Wednesday, June 27, 2012

Thoughts on July 1 and July 4

As July 1st (Canadian Independence Day) and July 4th (US Independence Day) approaches, I once again find myself thinking about my Colonial ancestry.

I have several maternal ancestors who arrived on this continent prior to the American Revolution.

[I indicate my web-based sources for the information below, though for most I am relying on the poorly cited research of others.]

1) The Betts and the Stoughtons

My eighth great grandparents, Richard Betts and Joanna Chamberlain were married in Ipswich, Massachusetts Bay Colony - in 1648. It is thought Joanna arrived by 1635, and Richard mid-1640s. [source source]. Joanna Chamberlain was the daughter of Elizabeth Stoughton and Richard Chamberlain, and the granddaughter of Rev Thomas and Katherine Stoughton.

2) Hortons and Langtons

9th great grandparents, Barnabas Horton and Mary Langton are said to have immigrated c. 1630 on the ship "Swallow." [source] - Living in Massachusetts and Connecticut prior to settling in Southold, Long Island.

3) Hallocks

Barnabas Horton's son, Caleb, married Abigail Hallock. Abigail's father, William Hallock, likely arrived in Southold, Long Island ca. 1640. [source]

4) Van Everys

Brothers Myndert and Carsten Frederickse (sons of Frederick Van Iveren) likely immigrated to New Amsterdam in the 1640s or 1650s, with Myndert marrying Catharina Burger (Burghart) in New Amsterdam in 1656. [source]. Most of the descendants of Myndert and Carsten took the surname of either Van Every or Van Avery. Myndert was my 8th great grandfather.

5) Swayzes and Kinges

John Sweezey [Swayze], another eighth great grandfather, immigrated prior to 1650. [source]. He married Catherine Kinge in 1650 in Salem, Essex, Massachusetts. He settled in Suffolk, Long Island.

Catherine emigrated with her father, William, prior to 1635
They settled at Salem, Massachusetts. He was admitted a freeman there May 25, 1636. He had grants of land of forty acres on Jeffrey's Creek, now Manchester-by-the-Sea; thirty acres at Royal-side at the head of Bass river, now Beverly, and he located his homestead there. He was a grand juror in 1637. He was a member of the First church at Salem, but in 1637 joined the Antinomians and came under the ban of the Salem authorities. He was requested to sever his connection with the new church or have his arms taken away from him. He remained with the new faith and gave up his gun to Lieutenant Danforth. Later he was banished for a time for sheltering the persecuted Quakers. [source]
6) Rosenbergers and Fretzes

Henry Rosenberger (1685-1745) left Germany and arrived in Franconia, Pennsylvania prior to 1729.

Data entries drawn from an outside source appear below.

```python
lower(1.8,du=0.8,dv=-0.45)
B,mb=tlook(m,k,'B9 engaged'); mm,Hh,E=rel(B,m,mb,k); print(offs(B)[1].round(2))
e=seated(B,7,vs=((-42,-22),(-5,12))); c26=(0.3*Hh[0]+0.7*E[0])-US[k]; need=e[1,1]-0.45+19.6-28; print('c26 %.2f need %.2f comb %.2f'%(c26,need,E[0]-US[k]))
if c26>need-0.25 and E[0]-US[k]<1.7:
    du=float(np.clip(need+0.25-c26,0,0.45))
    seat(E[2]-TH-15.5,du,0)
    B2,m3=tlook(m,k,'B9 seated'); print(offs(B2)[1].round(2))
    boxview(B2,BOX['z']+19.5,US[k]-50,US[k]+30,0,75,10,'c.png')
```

Hans (Weaver John) Fretz (1704-1772) left Alsace, Germany and arrived in Bucks County, Pennsylvania approximately 1720.

Their children, Mark Fretz and Elizabeth Rosenberger, were married on May 11, 1773. [source]

[The above list revised from a post I wrote last year]


As for ancestors alive between 1775-1789, the Swayzes and Van Everys ended up Loyalists, and fled to Canada afterwards. The Fretzes and Rosenbergers were Pennsylvania Mennonites, and I've found no evidence that they violated their commitment to peace and took either side.

I still had some Denyer ancestors living in England at the time, though I'm unsure if any were Redcoats.

My paternal ancestors, and half my maternal ancestors were all situated in Eastern and Central Europe (Poland, Lithuania, Ukraine, Transylvania) and were likely mostly oblivious to the war. Of course, the Polish general, Casimir Pulaski, 'Father of the American Cavalry,' came from Warka, Poland, as did my Newmark ancestors.

I have one branch I haven't yet researched far enough to ascertain where they were in the 18th century, and that is the ancestors of my maternal great great granmother, Sarah (Hartley) Denyer.  So there is still some hope I may someday find a truly Patriotic ancestor.